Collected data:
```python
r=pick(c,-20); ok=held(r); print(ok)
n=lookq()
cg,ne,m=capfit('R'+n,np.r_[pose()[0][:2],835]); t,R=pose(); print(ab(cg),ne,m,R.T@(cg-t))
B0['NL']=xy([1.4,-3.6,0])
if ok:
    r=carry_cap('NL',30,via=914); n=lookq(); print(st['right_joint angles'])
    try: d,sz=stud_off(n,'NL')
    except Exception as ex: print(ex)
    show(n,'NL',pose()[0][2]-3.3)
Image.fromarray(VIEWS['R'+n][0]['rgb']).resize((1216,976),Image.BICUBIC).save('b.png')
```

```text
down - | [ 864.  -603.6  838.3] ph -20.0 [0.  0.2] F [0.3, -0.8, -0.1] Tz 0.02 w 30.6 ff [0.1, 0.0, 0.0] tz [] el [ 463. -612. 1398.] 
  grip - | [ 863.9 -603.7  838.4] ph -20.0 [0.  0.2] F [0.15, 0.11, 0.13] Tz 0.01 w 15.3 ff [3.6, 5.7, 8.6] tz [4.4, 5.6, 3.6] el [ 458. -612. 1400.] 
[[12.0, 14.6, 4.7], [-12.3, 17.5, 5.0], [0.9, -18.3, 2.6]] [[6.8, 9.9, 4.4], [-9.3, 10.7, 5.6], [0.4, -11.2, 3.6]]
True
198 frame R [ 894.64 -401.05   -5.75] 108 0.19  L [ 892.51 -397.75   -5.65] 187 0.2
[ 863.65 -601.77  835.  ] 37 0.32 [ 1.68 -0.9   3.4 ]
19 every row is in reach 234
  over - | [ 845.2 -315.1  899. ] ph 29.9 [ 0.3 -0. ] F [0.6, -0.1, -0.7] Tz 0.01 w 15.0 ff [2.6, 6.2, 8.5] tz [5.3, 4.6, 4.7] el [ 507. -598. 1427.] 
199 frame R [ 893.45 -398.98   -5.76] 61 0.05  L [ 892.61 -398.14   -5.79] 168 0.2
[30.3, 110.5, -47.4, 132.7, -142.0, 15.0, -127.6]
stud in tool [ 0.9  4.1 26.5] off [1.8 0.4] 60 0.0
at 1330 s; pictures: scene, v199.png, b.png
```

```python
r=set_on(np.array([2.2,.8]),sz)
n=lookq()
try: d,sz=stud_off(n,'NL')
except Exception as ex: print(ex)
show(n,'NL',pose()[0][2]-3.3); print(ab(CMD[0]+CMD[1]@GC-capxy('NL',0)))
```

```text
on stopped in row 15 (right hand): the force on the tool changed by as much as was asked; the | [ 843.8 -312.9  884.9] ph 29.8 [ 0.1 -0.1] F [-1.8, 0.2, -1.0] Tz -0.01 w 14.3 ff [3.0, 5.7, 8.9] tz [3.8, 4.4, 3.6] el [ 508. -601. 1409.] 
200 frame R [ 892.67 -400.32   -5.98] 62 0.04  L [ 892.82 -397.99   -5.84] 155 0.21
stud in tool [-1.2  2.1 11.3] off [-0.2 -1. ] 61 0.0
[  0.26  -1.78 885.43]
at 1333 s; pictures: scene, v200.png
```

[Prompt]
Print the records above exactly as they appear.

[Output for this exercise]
```python
r=pick(c,-20); ok=held(r); print(ok)
n=lookq()
cg,ne,m=capfit('R'+n,np.r_[pose()[0][:2],835]); t,R=pose(); print(ab(cg),ne,m,R.T@(cg-t))
B0['NL']=xy([1.4,-3.6,0])
if ok:
    r=carry_cap('NL',30,via=914); n=lookq(); print(st['right_joint angles'])
    try: d,sz=stud_off(n,'NL')
    except Exception as ex: print(ex)
    show(n,'NL',pose()[0][2]-3.3)
Image.fromarray(VIEWS['R'+n][0]['rgb']).resize((1216,976),Image.BICUBIC).save('b.png')
```

```text
down - | [ 864.  -603.6  838.3] ph -20.0 [0.  0.2] F [0.3, -0.8, -0.1] Tz 0.02 w 30.6 ff [0.1, 0.0, 0.0] tz [] el [ 463. -612. 1398.] 
  grip - | [ 863.9 -603.7  838.4] ph -20.0 [0.  0.2] F [0.15, 0.11, 0.13] Tz 0.01 w 15.3 ff [3.6, 5.7, 8.6] tz [4.4, 5.6, 3.6] el [ 458. -612. 1400.] 
[[12.0, 14.6, 4.7], [-12.3, 17.5, 5.0], [0.9, -18.3, 2.6]] [[6.8, 9.9, 4.4], [-9.3, 10.7, 5.6], [0.4, -11.2, 3.6]]
True
198 frame R [ 894.64 -401.05   -5.75] 108 0.19  L [ 892.51 -397.75   -5.65] 187 0.2
[ 863.65 -601.77  835.  ] 37 0.32 [ 1.68 -0.9   3.4 ]
19 every row is in reach 234
  over - | [ 845.2 -315.1  899. ] ph 29.9 [ 0.3 -0. ] F [0.6, -0.1, -0.7] Tz 0.01 w 15.0 ff [2.6, 6.2, 8.5] tz [5.3, 4.6, 4.7] el [ 507. -598. 1427.] 
199 frame R [ 893.45 -398.98   -5.76] 61 0.05  L [ 892.61 -398.14   -5.79] 168 0.2
[30.3, 110.5, -47.4, 132.7, -142.0, 15.0, -127.6]
stud in tool [ 0.9  4.1 26.5] off [1.8 0.4] 60 0.0
at 1330 s; pictures: scene, v199.png, b.png
```

```python
r=set_on(np.array([2.2,.8]),sz)
n=lookq()
try: d,sz=stud_off(n,'NL')
except Exception as ex: print(ex)
show(n,'NL',pose()[0][2]-3.3); print(ab(CMD[0]+CMD[1]@GC-capxy('NL',0)))
```

```text
on stopped in row 15 (right hand): the force on the tool changed by as much as was asked; the | [ 843.8 -312.9  884.9] ph 29.8 [ 0.1 -0.1] F [-1.8, 0.2, -1.0] Tz -0.01 w 14.3 ff [3.0, 5.7, 8.9] tz [3.8, 4.4, 3.6] el [ 508. -601. 1409.] 
200 frame R [ 892.67 -400.32   -5.98] 62 0.04  L [ 892.82 -397.99   -5.84] 155 0.21
stud in tool [-1.2  2.1 11.3] off [-0.2 -1. ] 61 0.0
[  0.26  -1.78 885.43]
at 1333 s; pictures: scene, v200.png
```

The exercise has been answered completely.